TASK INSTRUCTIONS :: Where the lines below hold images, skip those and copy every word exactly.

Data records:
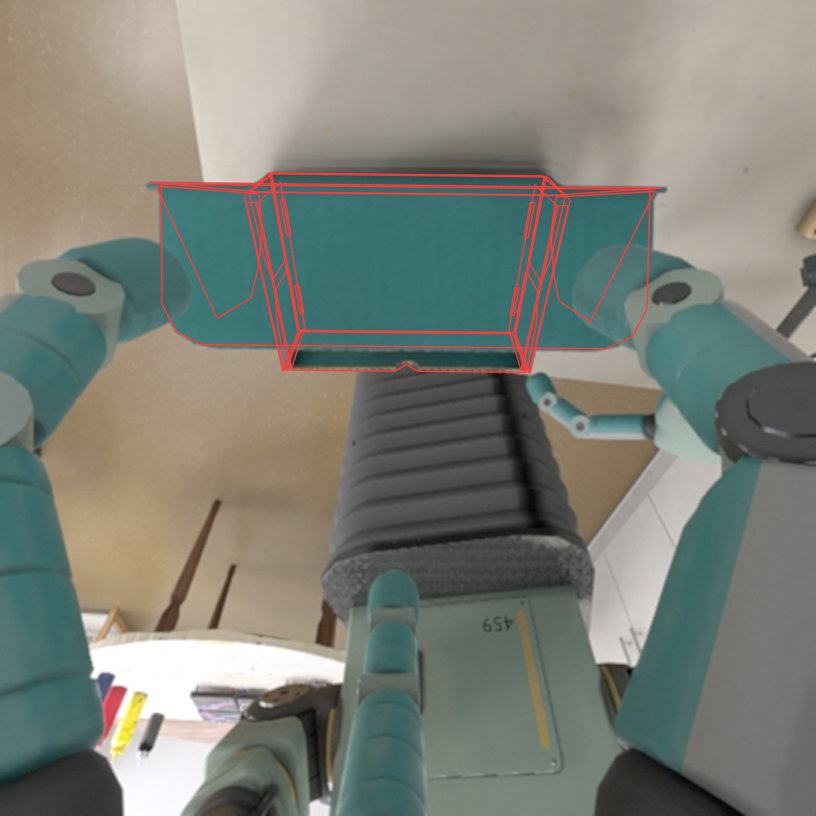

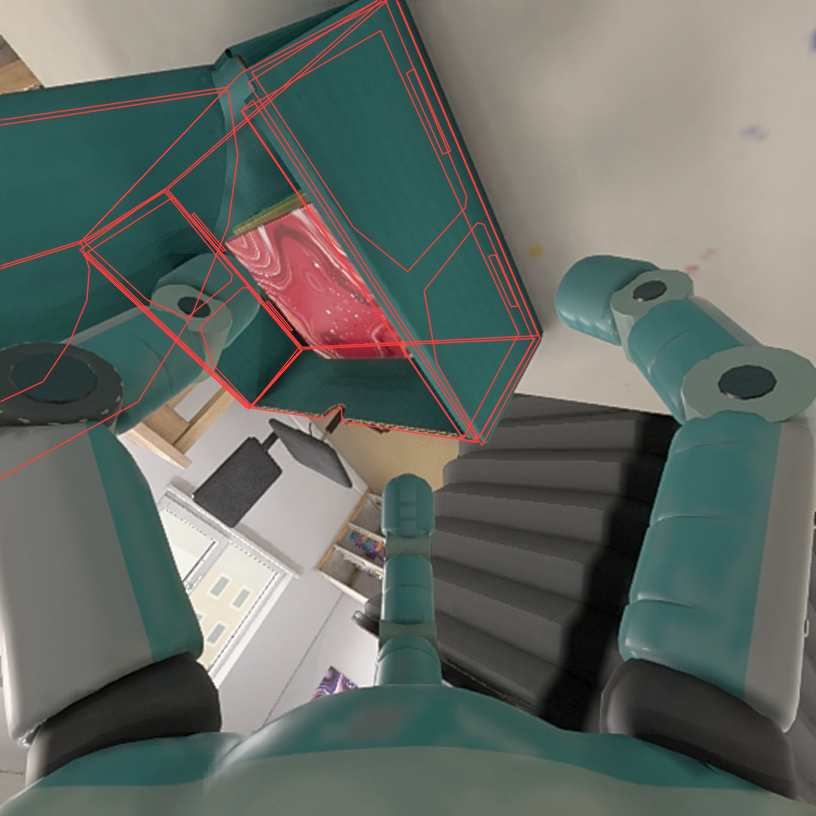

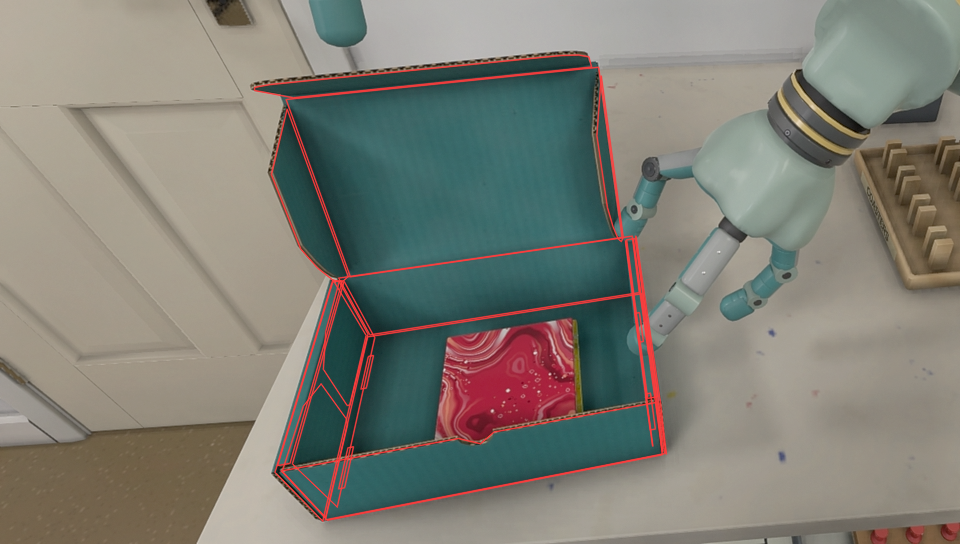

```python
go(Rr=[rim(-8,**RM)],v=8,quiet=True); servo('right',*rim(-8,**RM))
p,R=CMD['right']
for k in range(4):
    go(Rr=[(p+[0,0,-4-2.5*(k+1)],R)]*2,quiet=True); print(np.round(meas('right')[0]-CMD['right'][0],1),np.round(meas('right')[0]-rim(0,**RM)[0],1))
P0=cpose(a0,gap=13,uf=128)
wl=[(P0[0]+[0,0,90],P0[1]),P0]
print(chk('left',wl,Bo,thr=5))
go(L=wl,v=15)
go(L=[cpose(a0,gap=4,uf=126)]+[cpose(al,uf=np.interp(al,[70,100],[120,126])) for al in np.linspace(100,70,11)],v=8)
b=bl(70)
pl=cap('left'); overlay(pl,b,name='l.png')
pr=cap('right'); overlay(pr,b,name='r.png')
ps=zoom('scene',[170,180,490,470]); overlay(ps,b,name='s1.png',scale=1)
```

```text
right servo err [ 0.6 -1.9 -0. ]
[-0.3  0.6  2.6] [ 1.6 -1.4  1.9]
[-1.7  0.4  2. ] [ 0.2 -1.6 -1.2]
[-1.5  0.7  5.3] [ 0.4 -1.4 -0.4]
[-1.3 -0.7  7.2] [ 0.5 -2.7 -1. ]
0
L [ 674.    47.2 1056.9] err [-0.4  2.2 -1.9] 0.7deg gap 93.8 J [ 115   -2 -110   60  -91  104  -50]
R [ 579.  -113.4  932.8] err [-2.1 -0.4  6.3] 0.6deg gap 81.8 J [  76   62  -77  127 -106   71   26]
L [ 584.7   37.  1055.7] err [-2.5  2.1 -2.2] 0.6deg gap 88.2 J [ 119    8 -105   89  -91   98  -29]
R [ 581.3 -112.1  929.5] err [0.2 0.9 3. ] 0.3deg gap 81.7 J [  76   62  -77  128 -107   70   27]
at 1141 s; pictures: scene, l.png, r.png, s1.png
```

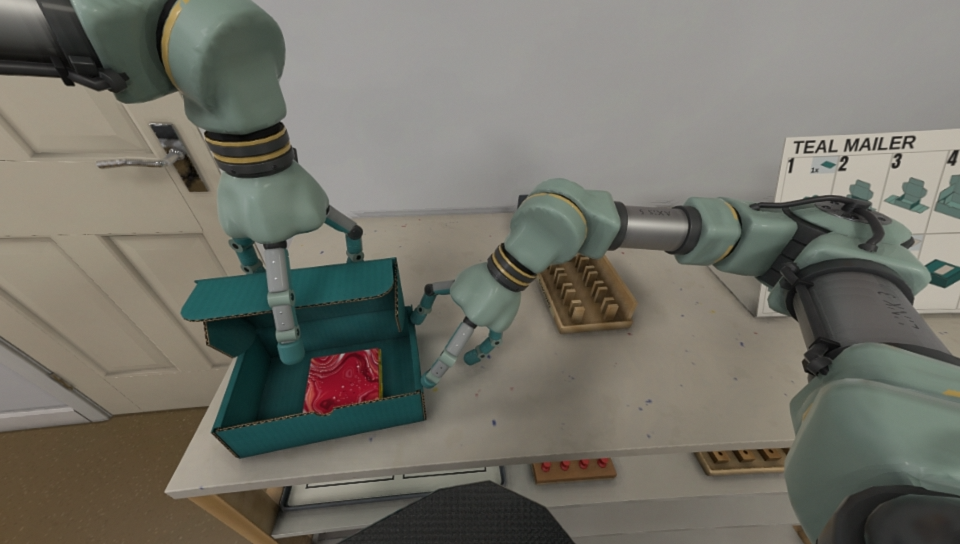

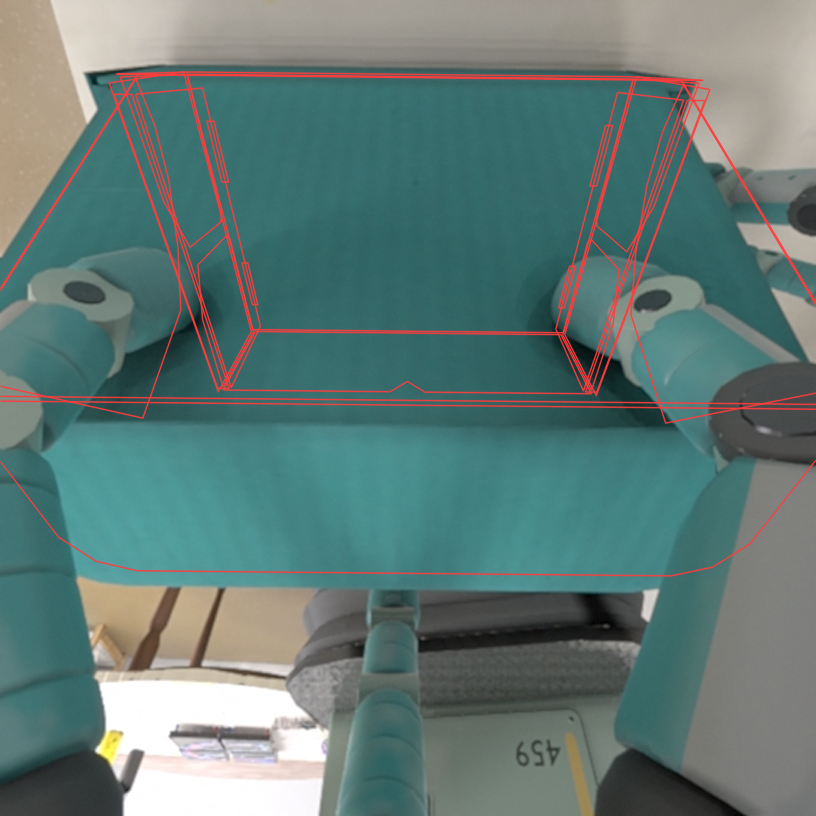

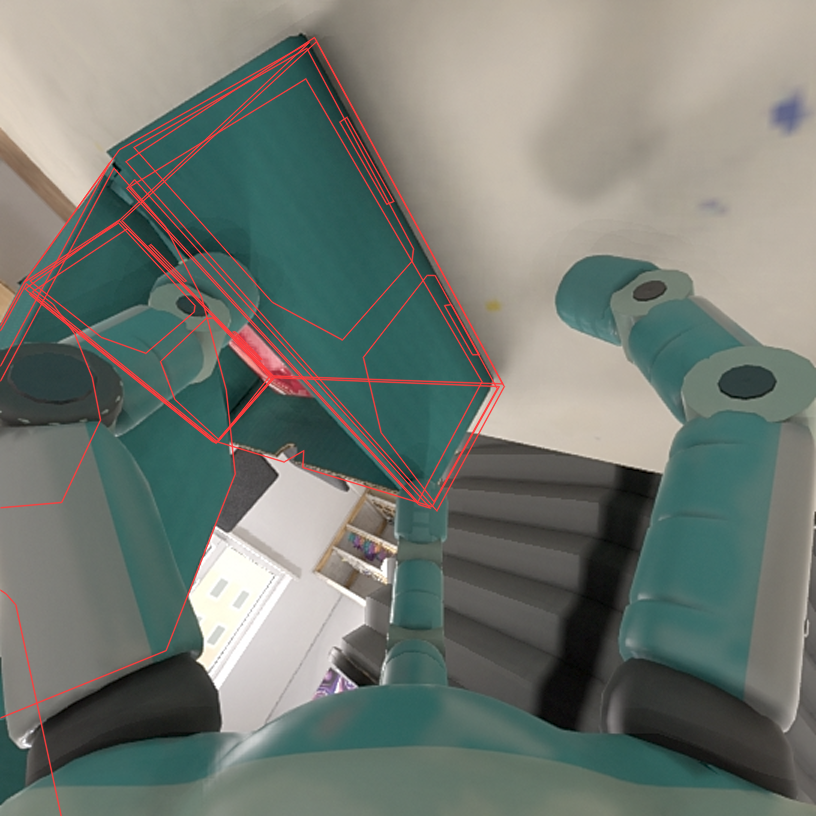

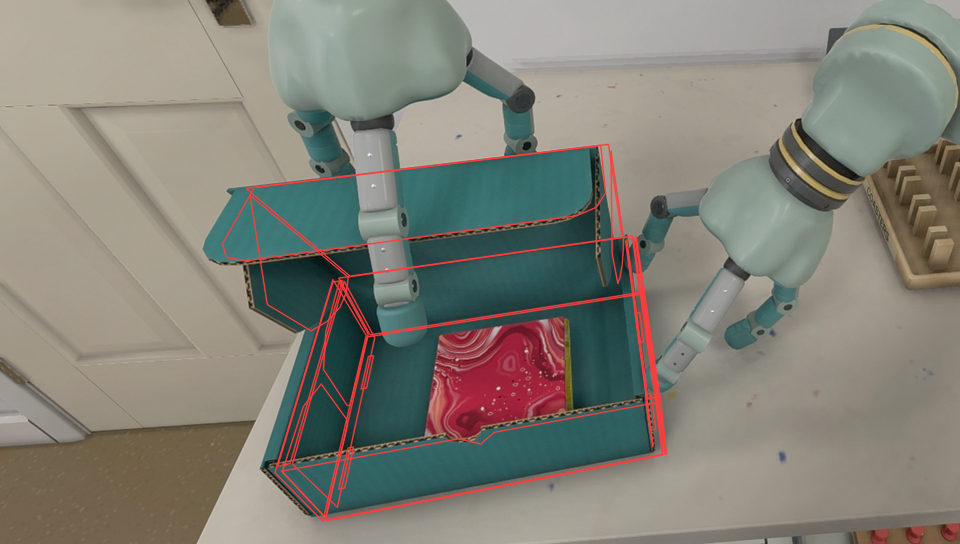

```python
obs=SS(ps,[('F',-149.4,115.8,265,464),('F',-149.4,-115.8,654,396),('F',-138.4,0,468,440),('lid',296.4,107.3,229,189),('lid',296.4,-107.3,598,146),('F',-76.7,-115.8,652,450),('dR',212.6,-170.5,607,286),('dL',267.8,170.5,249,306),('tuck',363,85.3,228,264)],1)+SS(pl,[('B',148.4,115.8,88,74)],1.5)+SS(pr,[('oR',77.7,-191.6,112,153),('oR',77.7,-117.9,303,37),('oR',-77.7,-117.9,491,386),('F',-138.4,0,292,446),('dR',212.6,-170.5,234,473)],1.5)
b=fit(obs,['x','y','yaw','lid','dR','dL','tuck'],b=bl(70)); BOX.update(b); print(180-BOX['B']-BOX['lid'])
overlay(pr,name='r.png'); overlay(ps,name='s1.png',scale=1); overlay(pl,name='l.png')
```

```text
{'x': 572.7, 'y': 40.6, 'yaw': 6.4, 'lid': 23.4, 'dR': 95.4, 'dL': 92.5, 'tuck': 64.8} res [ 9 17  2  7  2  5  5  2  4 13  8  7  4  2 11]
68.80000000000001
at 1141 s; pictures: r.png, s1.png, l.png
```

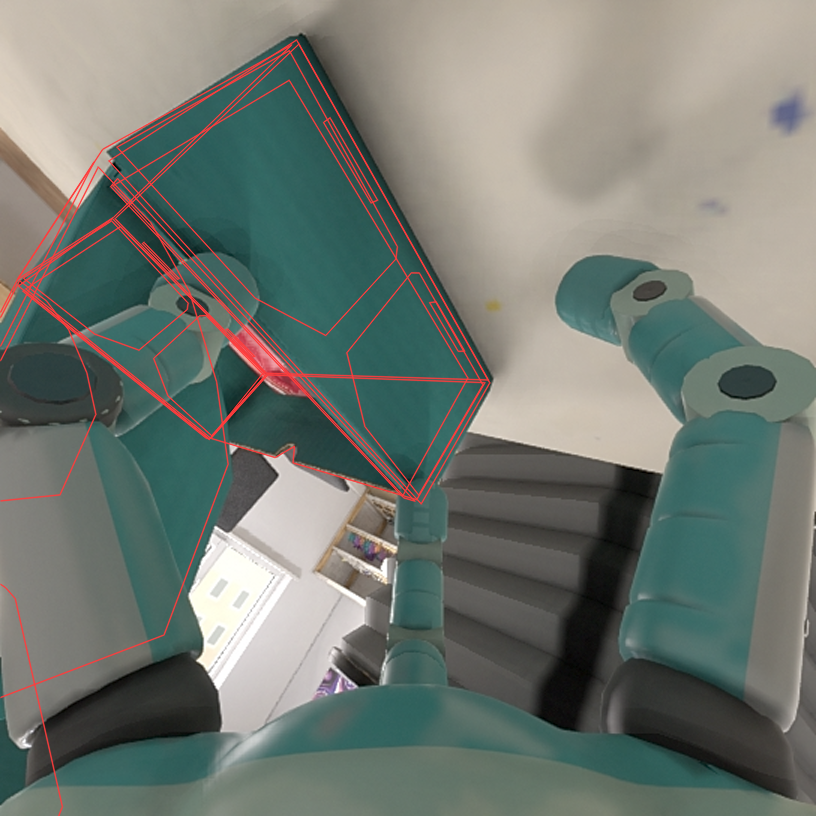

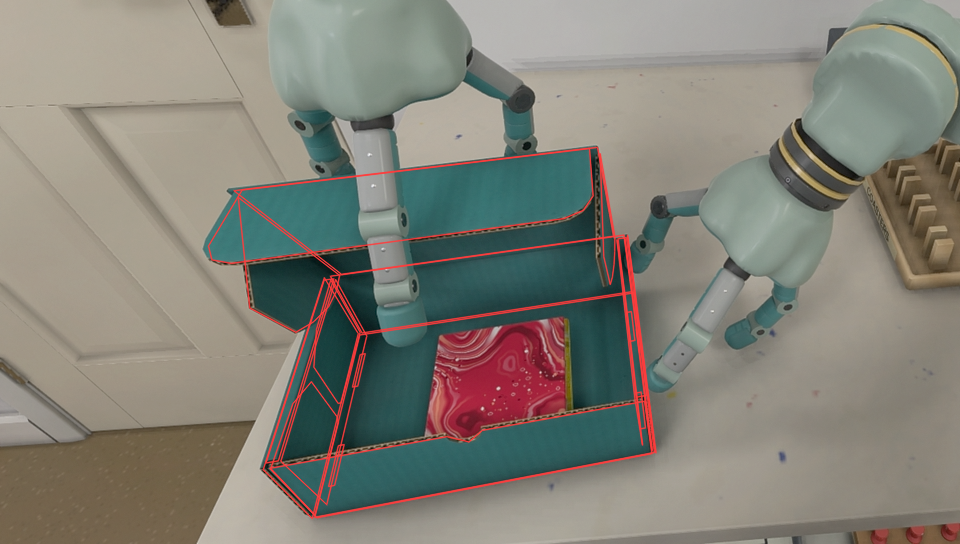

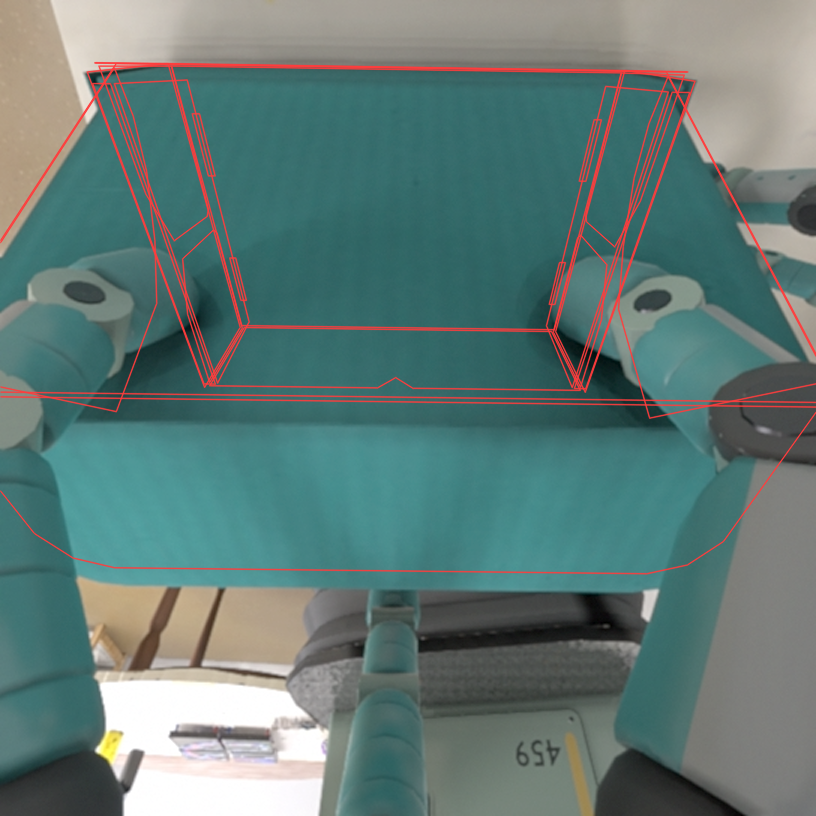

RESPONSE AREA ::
```python
go(Rr=[rim(-8,**RM)],v=8,quiet=True); servo('right',*rim(-8,**RM))
p,R=CMD['right']
for k in range(4):
    go(Rr=[(p+[0,0,-4-2.5*(k+1)],R)]*2,quiet=True); print(np.round(meas('right')[0]-CMD['right'][0],1),np.round(meas('right')[0]-rim(0,**RM)[0],1))
P0=cpose(a0,gap=13,uf=128)
wl=[(P0[0]+[0,0,90],P0[1]),P0]
print(chk('left',wl,Bo,thr=5))
go(L=wl,v=15)
go(L=[cpose(a0,gap=4,uf=126)]+[cpose(al,uf=np.interp(al,[70,100],[120,126])) for al in np.linspace(100,70,11)],v=8)
b=bl(70)
pl=cap('left'); overlay(pl,b,name='l.png')
pr=cap('right'); overlay(pr,b,name='r.png')
ps=zoom('scene',[170,180,490,470]); overlay(ps,b,name='s1.png',scale=1)
```

```text
right servo err [ 0.6 -1.9 -0. ]
[-0.3  0.6  2.6] [ 1.6 -1.4  1.9]
[-1.7  0.4  2. ] [ 0.2 -1.6 -1.2]
[-1.5  0.7  5.3] [ 0.4 -1.4 -0.4]
[-1.3 -0.7  7.2] [ 0.5 -2.7 -1. ]
0
L [ 674.    47.2 1056.9] err [-0.4  2.2 -1.9] 0.7deg gap 93.8 J [ 115   -2 -110   60  -91  104  -50]
R [ 579.  -113.4  932.8] err [-2.1 -0.4  6.3] 0.6deg gap 81.8 J [  76   62  -77  127 -106   71   26]
L [ 584.7   37.  1055.7] err [-2.5  2.1 -2.2] 0.6deg gap 88.2 J [ 119    8 -105   89  -91   98  -29]
R [ 581.3 -112.1  929.5] err [0.2 0.9 3. ] 0.3deg gap 81.7 J [  76   62  -77  128 -107   70   27]
at 1141 s; pictures: scene, l.png, r.png, s1.png
```





```python
obs=SS(ps,[('F',-149.4,115.8,265,464),('F',-149.4,-115.8,654,396),('F',-138.4,0,468,440),('lid',296.4,107.3,229,189),('lid',296.4,-107.3,598,146),('F',-76.7,-115.8,652,450),('dR',212.6,-170.5,607,286),('dL',267.8,170.5,249,306),('tuck',363,85.3,228,264)],1)+SS(pl,[('B',148.4,115.8,88,74)],1.5)+SS(pr,[('oR',77.7,-191.6,112,153),('oR',77.7,-117.9,303,37),('oR',-77.7,-117.9,491,386),('F',-138.4,0,292,446),('dR',212.6,-170.5,234,473)],1.5)
b=fit(obs,['x','y','yaw','lid','dR','dL','tuck'],b=bl(70)); BOX.update(b); print(180-BOX['B']-BOX['lid'])
overlay(pr,name='r.png'); overlay(ps,name='s1.png',scale=1); overlay(pl,name='l.png')
```

```text
{'x': 572.7, 'y': 40.6, 'yaw': 6.4, 'lid': 23.4, 'dR': 95.4, 'dL': 92.5, 'tuck': 64.8} res [ 9 17  2  7  2  5  5  2  4 13  8  7  4  2 11]
68.80000000000001
at 1141 s; pictures: r.png, s1.png, l.png
```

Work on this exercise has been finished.